Cisne Negro

Black Swan (No Brasil e em Portugal: Cisne Negro) é um filme de suspense e drama psicológico estadunidense dirigido por Darren Aronofsky e estrelado por Natalie Portman, Mila Kunis, Vincent Cassel, Barbara Hershey e Winona Ryder. Data de lançamento: 30 de novembro de 2010 (Nova Iorque).

Tenho visto com freqüência em Sociedades, Congressos, Núcleos, o filme Cisne Negro ser comentado. Penso que além de sua temática, o filme suscita interesse devido ao fato do diretor conseguir expressar em uma linguagem cinematográfica a vivência interna de emoções turbulentas vividas pelos personagens. Ele conseguiu entrelaçar as pressões externas de competição, rivalidade e inveja com as respostas possíveis de dentro de cada um. Não sabemos discernir com clareza enquanto assistimos ao filme, o que é alucinação, delírio ou realidade. Passada a desorientação podemos concluir que de forma impactante ele consegue “falar” por imagens a linguagem do inconsciente.

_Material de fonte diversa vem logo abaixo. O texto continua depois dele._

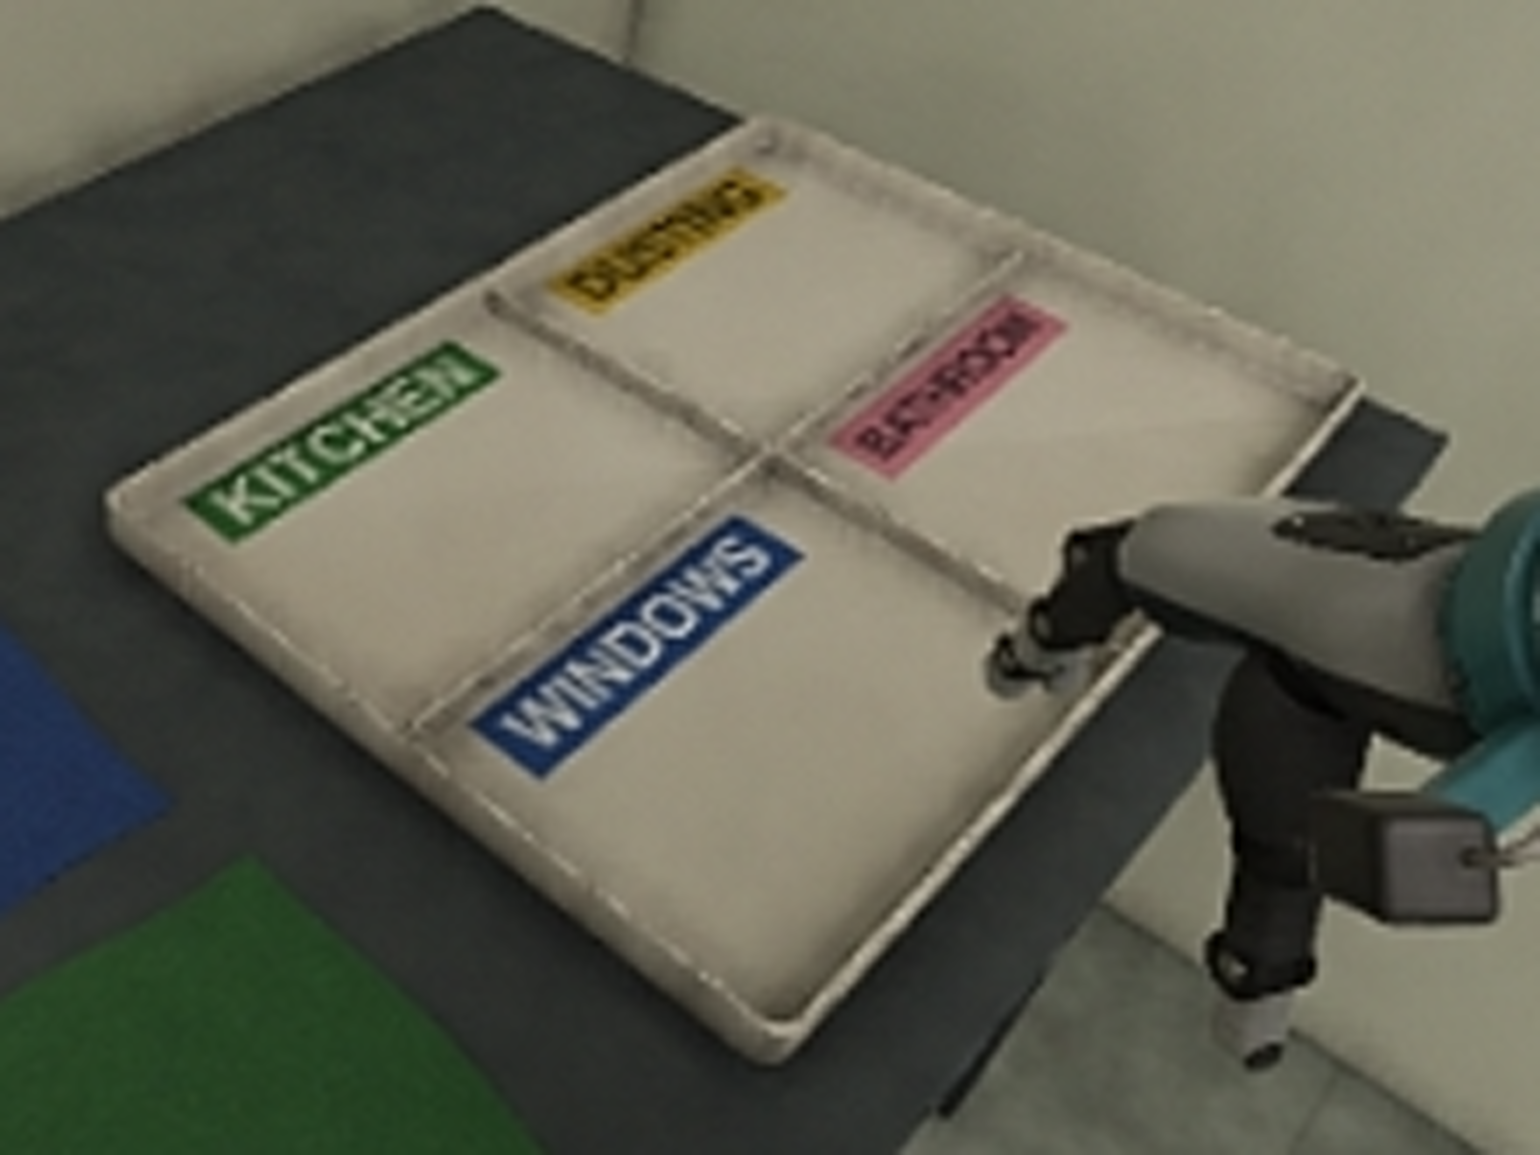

A trama do filme Cisne Negro gira em torno dos ensaios para apresentação de uma nova versão do Ballet “O Lago dos Cines” de Tchaikovsky. Nessa nova versão, a bailarina terá que ser capaz de interpretar Odete e Odile, o cisne Branco e o cisne Negro. Teria que encarnar o bem e o mal. O personagem Thomas Leroy vivido pelo ator Vicent Cassel aprova Nina (Natalie Portman) desempenhando o Cisne Branco – apenas. Para ser a primeira bailarina teria que ter o desempenho do Cisne Negro também. Ele quer alguém mais solto, com capacidade de seduzir e… destruir. Aí começa todo o desfile das emoções humanas mais primitivas e atormentadoras que os seres humanos possuem dentro de si. O que é fantástico nesse filme é a idéia que nenhum de nós pode desempenhar um só papel – o do mocinho ou do bandido. Um só dos dois, levaria uma pessoa ao fracasso e a destruição. Um pouco além dos dois o angelical ou o demoníaco levaria também a decadência. Qual a medida adequada? Qual o amalgama adequado para as duas faces que compõe essa moeda que é a mente humana.

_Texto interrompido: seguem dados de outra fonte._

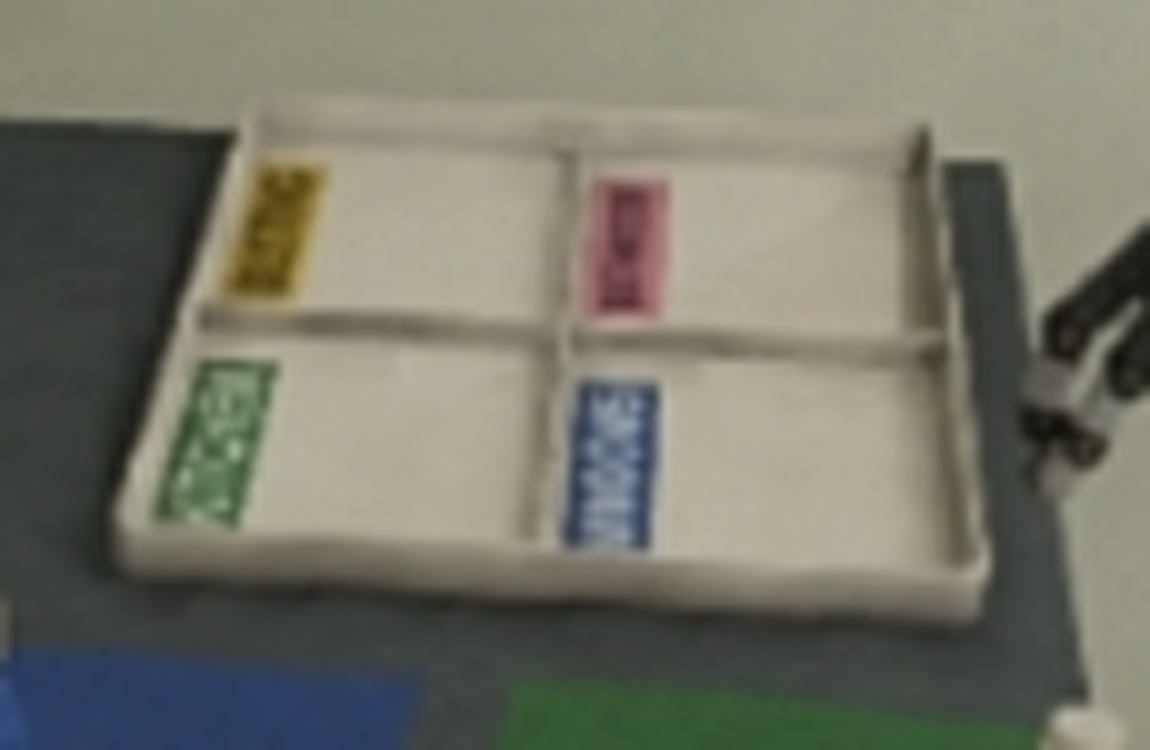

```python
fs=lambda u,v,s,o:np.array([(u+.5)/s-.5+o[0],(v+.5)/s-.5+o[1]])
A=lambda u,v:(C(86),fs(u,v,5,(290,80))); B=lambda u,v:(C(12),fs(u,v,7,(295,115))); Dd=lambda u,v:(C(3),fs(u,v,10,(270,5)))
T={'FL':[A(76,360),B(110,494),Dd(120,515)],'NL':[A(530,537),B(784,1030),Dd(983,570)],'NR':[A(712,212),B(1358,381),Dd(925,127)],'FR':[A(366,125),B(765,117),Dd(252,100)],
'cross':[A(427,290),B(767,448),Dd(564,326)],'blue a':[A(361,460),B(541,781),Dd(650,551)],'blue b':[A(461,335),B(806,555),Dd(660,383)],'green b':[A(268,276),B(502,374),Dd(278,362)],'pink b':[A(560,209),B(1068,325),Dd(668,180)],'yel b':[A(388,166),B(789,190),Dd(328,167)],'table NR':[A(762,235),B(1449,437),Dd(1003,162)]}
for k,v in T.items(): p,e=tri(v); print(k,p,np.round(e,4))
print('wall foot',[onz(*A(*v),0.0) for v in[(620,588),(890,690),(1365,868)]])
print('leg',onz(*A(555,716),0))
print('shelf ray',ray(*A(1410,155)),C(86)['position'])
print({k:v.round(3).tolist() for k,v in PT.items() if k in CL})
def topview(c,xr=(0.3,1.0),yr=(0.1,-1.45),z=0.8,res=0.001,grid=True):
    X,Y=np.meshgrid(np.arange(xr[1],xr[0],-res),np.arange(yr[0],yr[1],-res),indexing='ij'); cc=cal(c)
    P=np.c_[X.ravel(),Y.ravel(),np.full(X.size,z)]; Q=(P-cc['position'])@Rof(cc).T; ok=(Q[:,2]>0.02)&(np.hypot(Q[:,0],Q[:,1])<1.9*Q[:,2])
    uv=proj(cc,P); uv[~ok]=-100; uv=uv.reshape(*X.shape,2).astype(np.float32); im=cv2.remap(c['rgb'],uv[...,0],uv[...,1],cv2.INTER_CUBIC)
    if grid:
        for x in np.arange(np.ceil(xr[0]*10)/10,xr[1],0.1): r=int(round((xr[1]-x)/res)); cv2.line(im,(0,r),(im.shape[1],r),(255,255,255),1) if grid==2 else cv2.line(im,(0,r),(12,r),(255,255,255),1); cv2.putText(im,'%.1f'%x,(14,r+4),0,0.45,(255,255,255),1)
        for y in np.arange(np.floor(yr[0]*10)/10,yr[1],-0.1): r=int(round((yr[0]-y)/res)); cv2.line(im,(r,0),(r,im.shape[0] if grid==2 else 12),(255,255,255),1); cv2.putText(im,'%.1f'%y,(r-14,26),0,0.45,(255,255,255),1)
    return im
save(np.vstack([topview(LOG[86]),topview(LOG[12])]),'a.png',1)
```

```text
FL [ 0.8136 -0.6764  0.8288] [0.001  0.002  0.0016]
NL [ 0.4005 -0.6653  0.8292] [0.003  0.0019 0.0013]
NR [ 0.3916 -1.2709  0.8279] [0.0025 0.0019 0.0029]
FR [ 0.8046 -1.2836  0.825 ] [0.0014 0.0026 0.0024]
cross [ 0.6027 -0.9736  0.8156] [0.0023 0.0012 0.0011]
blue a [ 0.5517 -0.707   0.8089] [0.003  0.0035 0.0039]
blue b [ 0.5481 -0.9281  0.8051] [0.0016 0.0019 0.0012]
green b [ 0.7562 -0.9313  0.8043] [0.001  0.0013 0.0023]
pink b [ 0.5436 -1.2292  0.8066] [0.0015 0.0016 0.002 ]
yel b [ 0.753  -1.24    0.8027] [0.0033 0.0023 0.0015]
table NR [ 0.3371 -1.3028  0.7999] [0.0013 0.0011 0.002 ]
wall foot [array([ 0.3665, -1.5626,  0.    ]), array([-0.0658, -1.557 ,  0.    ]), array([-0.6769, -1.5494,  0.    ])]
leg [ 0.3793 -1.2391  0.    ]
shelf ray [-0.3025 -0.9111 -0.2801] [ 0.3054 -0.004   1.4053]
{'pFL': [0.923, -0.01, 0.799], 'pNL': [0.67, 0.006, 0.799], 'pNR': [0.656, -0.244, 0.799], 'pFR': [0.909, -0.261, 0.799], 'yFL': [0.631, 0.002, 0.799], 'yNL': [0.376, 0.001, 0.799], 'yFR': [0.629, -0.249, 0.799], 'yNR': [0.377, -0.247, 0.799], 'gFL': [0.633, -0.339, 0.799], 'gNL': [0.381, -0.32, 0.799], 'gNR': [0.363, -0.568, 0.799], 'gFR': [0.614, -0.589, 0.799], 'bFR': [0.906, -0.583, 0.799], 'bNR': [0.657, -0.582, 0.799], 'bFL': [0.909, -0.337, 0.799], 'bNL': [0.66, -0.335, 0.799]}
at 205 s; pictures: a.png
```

O diretor Darren Aronofsky consegue colocar a questão do desafio do ser humano para se constituir tanto do ponto de vista do mundo interno da jovem que quer brilhar, como do mundo externo que é cruel, competitivo e exigente. Nina quer brilhar por causa de sua insegurança e despreparo, mas quer também brilhar para satisfazer a pressão da frustração materna que não conseguiu sucesso “por ter que abdicar da carreira para cuidar da filha”. Importante também lançar um olhar para a estrutura familiar dela. Junto da mãe, só as duas, a ausência masculina, o desejo de triunfo aparece como compensação do abandono paterno. Na relação tão delicada entre mãe e filha não sabemos o quanto essa ligação pode ser de proteção, de construção ou de destrutividade e ataque. Ao entrarmos no mundo de Nina, um mundo sufocado pela proteção materna, mergulhamos em tormentos psicológicos pela busca constante de superação e de perfeição. Nos deparamos num real alucinado – muitas cenas não sabemos se acontecem ou são as alucinações de Nina. Nem mesmo a cena final – Fica no ar se houve um suicídio ou houve uma alucinação também – Aparecem muitos sentimentos guardados prontos para explodir. O mundo interior de Nina é tão frágil quanto o mundo exterior – pueril e virgem, que desmorona com a aparição de suas obsessões e fantasias.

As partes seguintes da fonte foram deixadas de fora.